This is not a place for concrete houses with tin roofs. It seems so strange that anyone would have thought it to be a good idea. Moss and mould covers most walls after a very short time, and without ever having experienced it at great length I miss the roof of palm leaves over my head that helps circulate rather than trap the indoors atmosphere.

It is almost six in the evening and the light is dimming. It all happens very fast at this time of day, suddenly it is night. Just as sudden, it is bright in the mornings, not much dwelling on the ambiguities sunlight can afford at the higher latitudes. “Twi” basically does not exist around here.

I am drinking rum. I’ve decided it would be best to become either a subliminal alcoholic or a smoker. I can hardly stand myself straight anymore, and the edge of life is ever so slightly increased here – just so much that existence seems infinitely more bearable when under the faint, but undeniable influence of mood-altering substances.

Rain is arriving. Mostly the drops are big. Much bigger than the usual rain drop in Europe. Things and beings soak quickly, paved roads turn into little streams and then rivers within minutes. But most of the time, clouds empty themselves very quickly, too, and the fallen water vacates the tarmac and travels further towards the oceans via the riverbeds through the forest, leaving the little towns behind sweating and steaming.

Tena strikes me as a picture book frontier town. Everybody seems in constant preparation for the final fulfilment of some long-standing, regularly renewed promise of prosperity and success.
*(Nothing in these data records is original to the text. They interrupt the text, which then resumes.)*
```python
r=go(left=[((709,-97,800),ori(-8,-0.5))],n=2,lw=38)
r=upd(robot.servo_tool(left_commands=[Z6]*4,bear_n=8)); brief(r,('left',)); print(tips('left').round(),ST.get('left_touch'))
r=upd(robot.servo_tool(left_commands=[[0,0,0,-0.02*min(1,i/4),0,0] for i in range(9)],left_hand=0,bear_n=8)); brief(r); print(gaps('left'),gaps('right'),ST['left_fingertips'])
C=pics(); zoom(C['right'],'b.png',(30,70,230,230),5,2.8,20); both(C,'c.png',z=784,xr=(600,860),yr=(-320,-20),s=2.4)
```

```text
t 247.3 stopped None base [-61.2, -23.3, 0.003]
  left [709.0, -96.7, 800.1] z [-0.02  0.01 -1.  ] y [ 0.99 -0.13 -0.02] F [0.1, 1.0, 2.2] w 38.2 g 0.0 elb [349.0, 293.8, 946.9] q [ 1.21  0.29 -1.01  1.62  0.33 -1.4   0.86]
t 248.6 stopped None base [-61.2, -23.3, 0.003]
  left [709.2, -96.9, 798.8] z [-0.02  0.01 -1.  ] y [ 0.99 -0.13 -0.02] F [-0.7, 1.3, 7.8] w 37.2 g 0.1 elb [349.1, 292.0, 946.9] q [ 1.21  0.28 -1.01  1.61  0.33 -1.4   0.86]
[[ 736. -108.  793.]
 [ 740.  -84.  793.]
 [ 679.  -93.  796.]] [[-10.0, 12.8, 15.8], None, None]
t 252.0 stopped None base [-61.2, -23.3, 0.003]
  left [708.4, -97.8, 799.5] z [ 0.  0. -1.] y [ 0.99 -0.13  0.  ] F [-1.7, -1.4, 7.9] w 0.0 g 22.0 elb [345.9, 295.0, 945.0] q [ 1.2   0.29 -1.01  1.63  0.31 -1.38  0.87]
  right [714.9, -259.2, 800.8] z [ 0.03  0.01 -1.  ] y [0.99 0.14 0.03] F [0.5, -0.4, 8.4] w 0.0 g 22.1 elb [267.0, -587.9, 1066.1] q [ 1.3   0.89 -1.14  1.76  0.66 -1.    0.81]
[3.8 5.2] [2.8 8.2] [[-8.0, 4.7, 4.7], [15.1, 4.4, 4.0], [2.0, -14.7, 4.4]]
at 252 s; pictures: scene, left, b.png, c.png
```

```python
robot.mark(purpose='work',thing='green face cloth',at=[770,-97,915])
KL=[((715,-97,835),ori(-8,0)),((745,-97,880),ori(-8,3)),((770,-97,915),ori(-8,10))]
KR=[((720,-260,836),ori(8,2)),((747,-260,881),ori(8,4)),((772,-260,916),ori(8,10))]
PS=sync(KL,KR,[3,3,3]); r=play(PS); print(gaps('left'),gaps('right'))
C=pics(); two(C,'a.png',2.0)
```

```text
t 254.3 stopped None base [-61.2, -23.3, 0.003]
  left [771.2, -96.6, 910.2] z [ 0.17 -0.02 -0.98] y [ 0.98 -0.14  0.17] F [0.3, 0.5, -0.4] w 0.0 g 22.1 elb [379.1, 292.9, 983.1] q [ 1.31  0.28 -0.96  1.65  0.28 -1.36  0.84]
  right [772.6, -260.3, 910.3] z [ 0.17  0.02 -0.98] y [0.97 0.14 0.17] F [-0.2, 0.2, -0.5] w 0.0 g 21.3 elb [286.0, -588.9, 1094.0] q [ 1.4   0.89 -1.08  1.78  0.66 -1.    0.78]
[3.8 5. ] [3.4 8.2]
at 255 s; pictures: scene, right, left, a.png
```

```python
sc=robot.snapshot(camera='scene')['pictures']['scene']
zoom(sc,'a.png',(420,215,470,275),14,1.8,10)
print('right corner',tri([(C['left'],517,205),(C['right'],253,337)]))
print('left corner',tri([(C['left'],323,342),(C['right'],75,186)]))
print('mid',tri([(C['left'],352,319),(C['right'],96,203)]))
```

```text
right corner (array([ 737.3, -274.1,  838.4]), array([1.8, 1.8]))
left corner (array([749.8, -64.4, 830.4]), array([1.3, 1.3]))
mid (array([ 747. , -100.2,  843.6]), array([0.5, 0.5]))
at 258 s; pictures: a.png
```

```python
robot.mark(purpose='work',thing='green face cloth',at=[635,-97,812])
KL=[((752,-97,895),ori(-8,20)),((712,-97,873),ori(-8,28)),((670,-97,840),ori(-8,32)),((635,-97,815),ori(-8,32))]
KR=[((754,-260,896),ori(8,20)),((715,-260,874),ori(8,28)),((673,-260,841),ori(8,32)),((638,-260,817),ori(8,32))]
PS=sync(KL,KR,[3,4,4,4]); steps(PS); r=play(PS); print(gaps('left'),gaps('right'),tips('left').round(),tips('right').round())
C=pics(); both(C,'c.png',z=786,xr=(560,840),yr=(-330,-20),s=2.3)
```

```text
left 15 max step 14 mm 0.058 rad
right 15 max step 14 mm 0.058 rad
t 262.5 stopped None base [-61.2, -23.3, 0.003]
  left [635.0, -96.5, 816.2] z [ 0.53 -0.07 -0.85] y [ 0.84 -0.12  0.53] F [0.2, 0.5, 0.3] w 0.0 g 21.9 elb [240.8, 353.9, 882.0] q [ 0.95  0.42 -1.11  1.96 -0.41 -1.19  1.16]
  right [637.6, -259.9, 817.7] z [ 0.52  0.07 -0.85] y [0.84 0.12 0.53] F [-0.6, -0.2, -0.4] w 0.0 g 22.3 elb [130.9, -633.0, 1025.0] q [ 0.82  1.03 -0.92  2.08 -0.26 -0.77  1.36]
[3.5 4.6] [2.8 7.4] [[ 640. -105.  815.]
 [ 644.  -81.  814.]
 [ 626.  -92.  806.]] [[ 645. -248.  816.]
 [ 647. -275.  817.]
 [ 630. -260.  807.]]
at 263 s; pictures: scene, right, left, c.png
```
Shops selling the same variation of some (frequently useless) merchandise open, move and close with weekly regularity. Food outlets and hotels are ready to cater for the ever-absent hordes of tourists the local government busies itself to attract with great eagerness.

It can’t have always been like that, for the current resolve to close the province for the black gold of oil exploration and open it instead to the green gold of ecotourists was a serious social and political struggle, with many people taking to the roads. But even though the nature of the promised success has changed from black to green, the promise has remained just that – a promise. And so everyone here seems to prepare for some future that might just never take place.

This all fills me with a strange, silent anger. The anger of concrete, tin, plastic and mouldy promises eating their way into the forest, maybe.

Settling in, loggin on and coming up for air.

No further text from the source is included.